L’ambigua natura giuridica del centro (CIE? CARA? CDA?) ha generato una ridda di voci e la mobilitazione di amministratori ed attori politici locali, nel quadro di una concitazione e di un disordine notevoli. Non deve pertanto stupire che, ad un certo punto, il Ministero dell’interno abbia emanato la Circolare n. prot. 1305 del 1.4.2011, cancellando di fatto la Circolare “Amato” ed impedendo l’accesso nei CIE e nei “centri di accoglienza variamente denominati” a soggetti diversi da organismi pubblici ed internazionali come OIM, CRI, CARITAS. Ciò evidentemente ha comportato l’impenetrabilità di questi centri e l’evidente impossibilità di un rigoroso controllo del rispetto dei diritti di informazione legale e di difesa. D’altra parte, in poco tempo, Manduria ed Oria si son trasformate in un CIE a cielo aperto, con un dispiegamento ingente di forze dell’ordine nei paesi, presso le stazioni, lungo le vie che portavano dal campo alle città e nei campi limitrofi (con l’utilizzo anche della forestale a cavallo!).
Presso il campo di Manduria è stato quindi inibito l’accesso a parlamentari, giornalisti e associazioni di tutela.
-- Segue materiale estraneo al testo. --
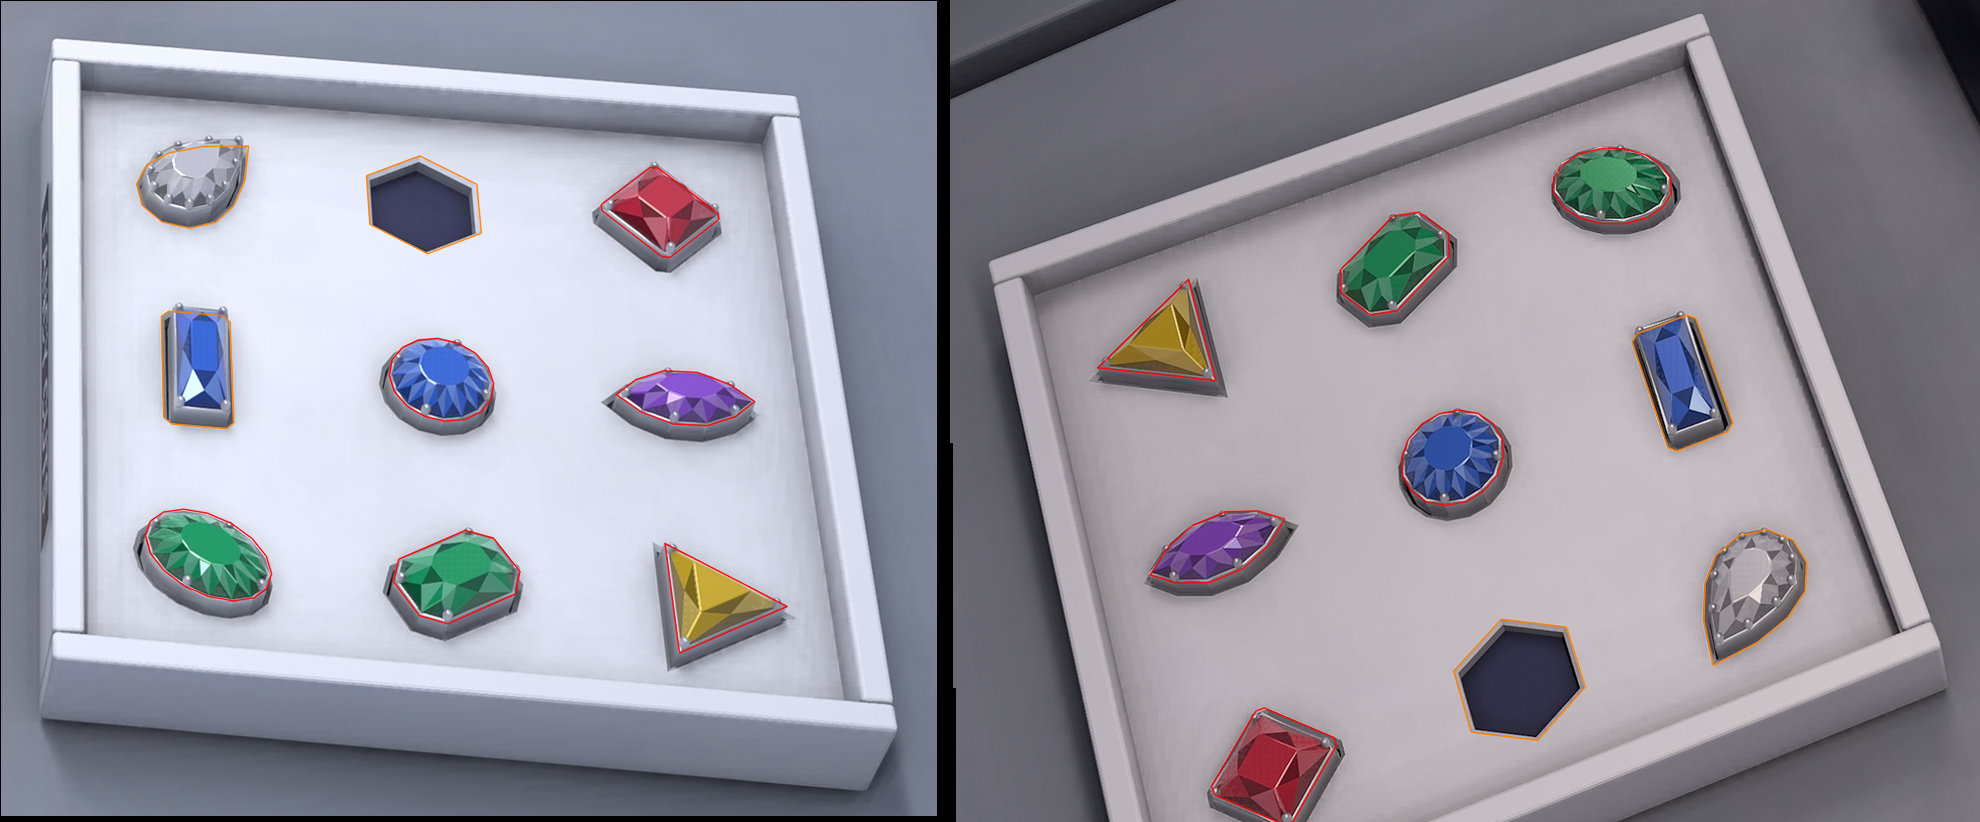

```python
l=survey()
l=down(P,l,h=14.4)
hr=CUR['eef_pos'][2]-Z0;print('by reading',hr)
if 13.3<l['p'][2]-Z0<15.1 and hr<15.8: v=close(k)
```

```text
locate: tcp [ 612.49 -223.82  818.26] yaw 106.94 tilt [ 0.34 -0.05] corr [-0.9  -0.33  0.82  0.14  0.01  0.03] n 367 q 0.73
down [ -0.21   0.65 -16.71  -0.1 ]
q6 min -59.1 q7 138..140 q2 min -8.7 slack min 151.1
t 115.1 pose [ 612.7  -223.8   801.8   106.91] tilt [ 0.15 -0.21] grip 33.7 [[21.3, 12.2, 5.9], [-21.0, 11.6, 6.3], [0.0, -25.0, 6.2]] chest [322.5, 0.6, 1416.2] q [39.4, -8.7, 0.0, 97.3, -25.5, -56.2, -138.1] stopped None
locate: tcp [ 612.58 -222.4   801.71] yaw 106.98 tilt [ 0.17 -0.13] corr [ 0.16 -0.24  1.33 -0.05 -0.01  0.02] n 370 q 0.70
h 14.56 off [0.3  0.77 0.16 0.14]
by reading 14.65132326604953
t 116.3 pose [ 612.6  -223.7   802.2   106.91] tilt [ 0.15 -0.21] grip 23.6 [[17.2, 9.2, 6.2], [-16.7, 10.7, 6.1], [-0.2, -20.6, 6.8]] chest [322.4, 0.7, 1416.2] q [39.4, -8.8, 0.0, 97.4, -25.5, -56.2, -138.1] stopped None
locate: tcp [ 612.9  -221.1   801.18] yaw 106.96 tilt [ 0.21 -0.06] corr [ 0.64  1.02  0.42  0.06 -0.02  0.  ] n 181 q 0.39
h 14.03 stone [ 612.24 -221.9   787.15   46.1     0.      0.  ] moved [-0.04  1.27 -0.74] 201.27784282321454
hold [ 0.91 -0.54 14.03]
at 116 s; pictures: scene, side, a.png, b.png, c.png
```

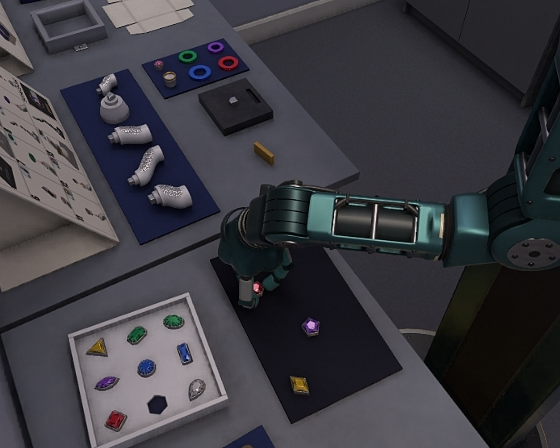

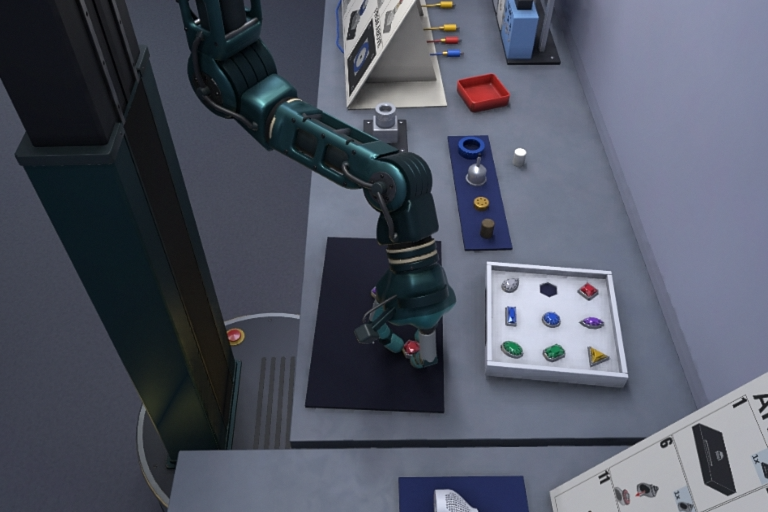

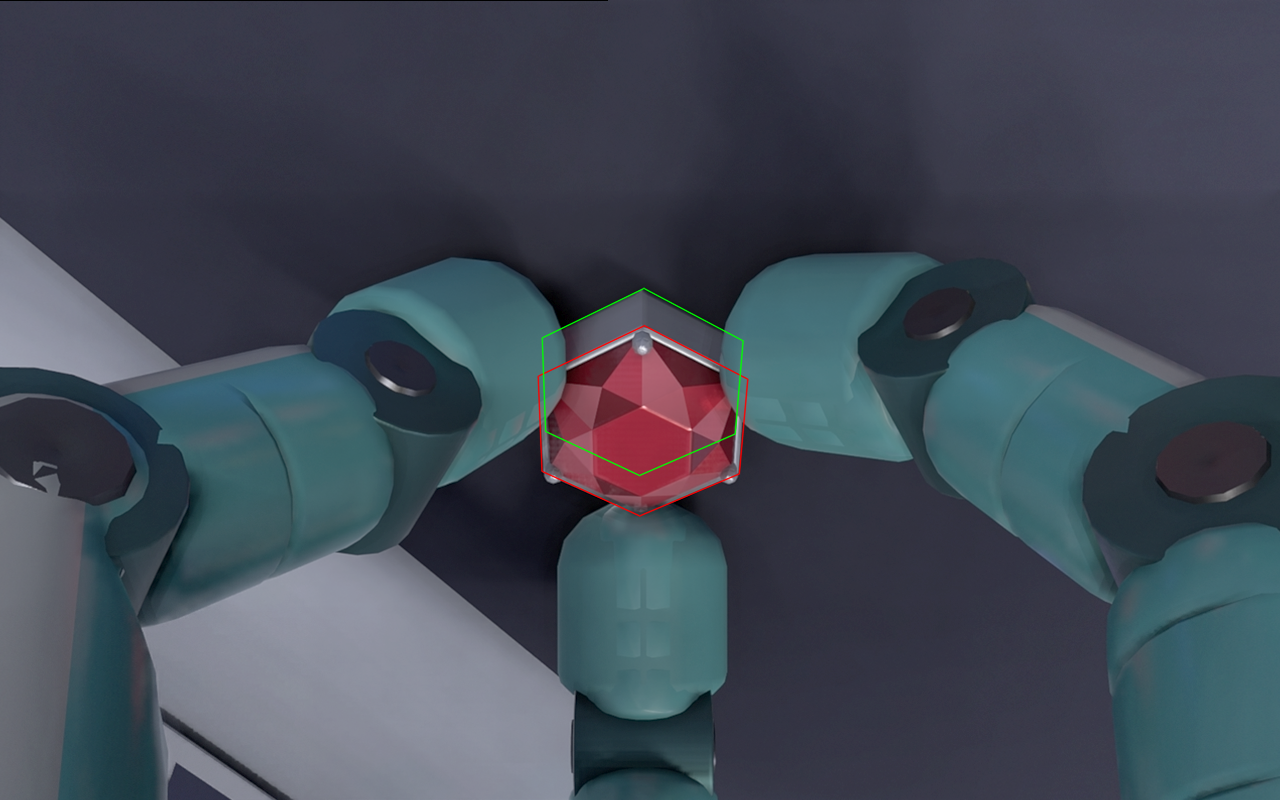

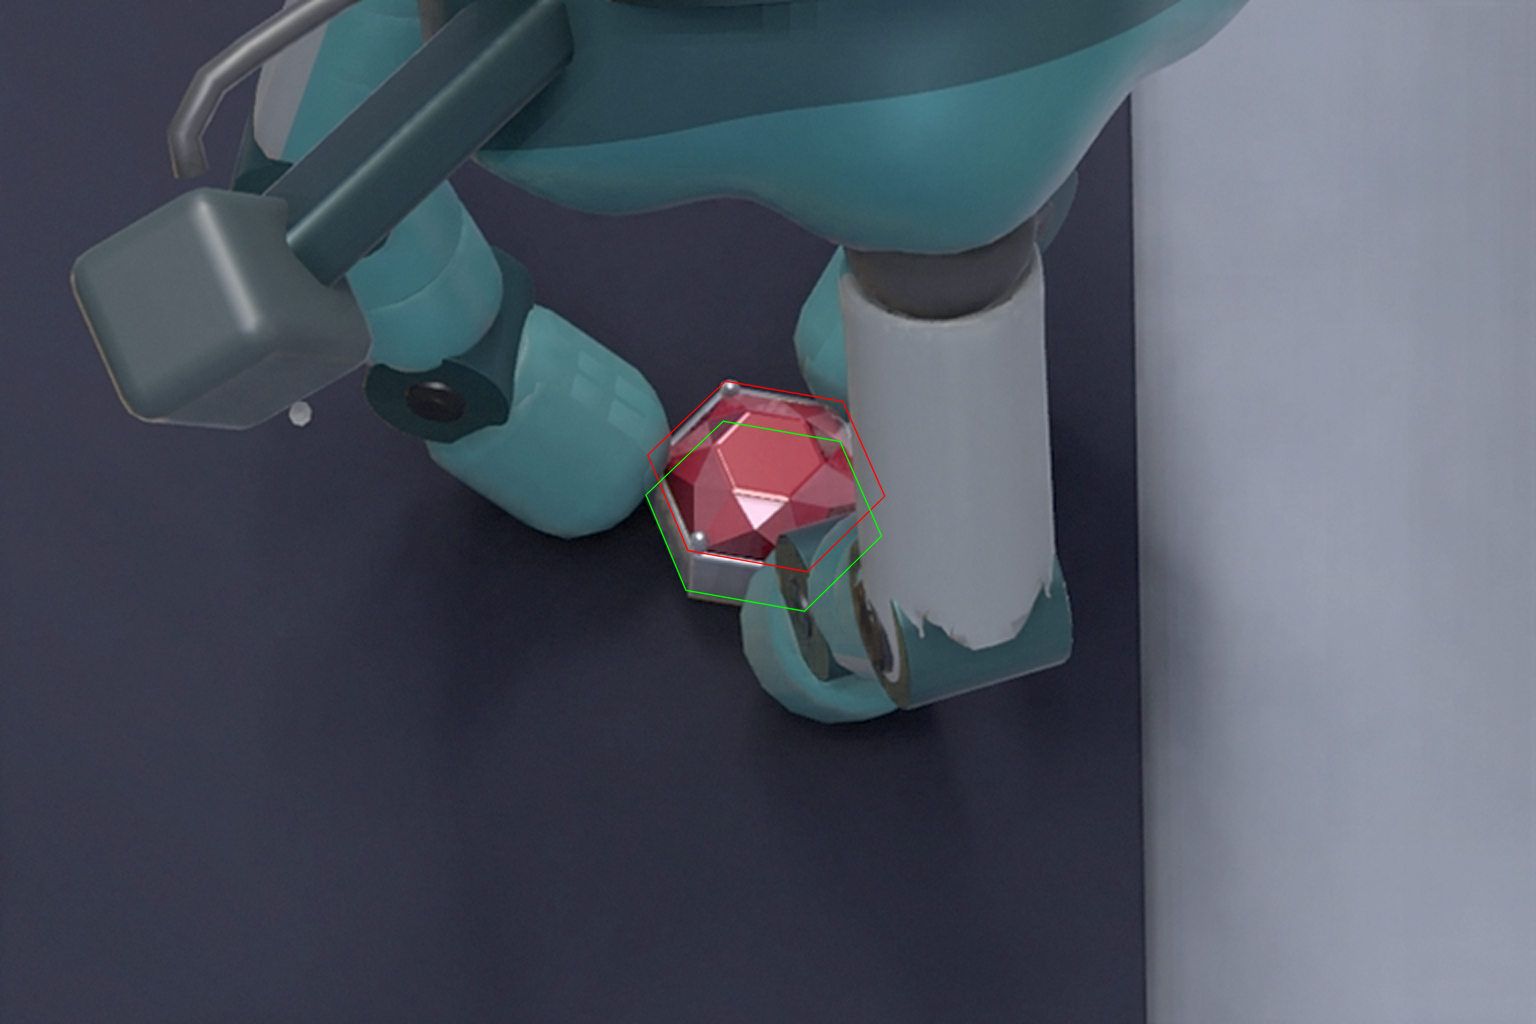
Queste ultime, in realtà, sin da principio non hanno avuto accesso all’interno del campo, nonostante, come nel caso di Finis Terrae, avessero presentato regolare richiesta in Prefettura sin dai primi giorni di apertura dello stesso. Richiesta rimasta totalmente disattesa e priva di riscontro.
Nel frattempo, il basso profilo tenuto dalle forze dell’ordine e il carattere in linea di massima fluido del campo ha fatto sì che i tunisini presenti (formalmente stimati in 2000 presenze) potessero entrare ed uscire dalla struttura e questo ha permesso alle associazioni di intercettare i migranti fuori dal campo e di fornire loro tutte le informazioni di carattere legale e socio-sanitario.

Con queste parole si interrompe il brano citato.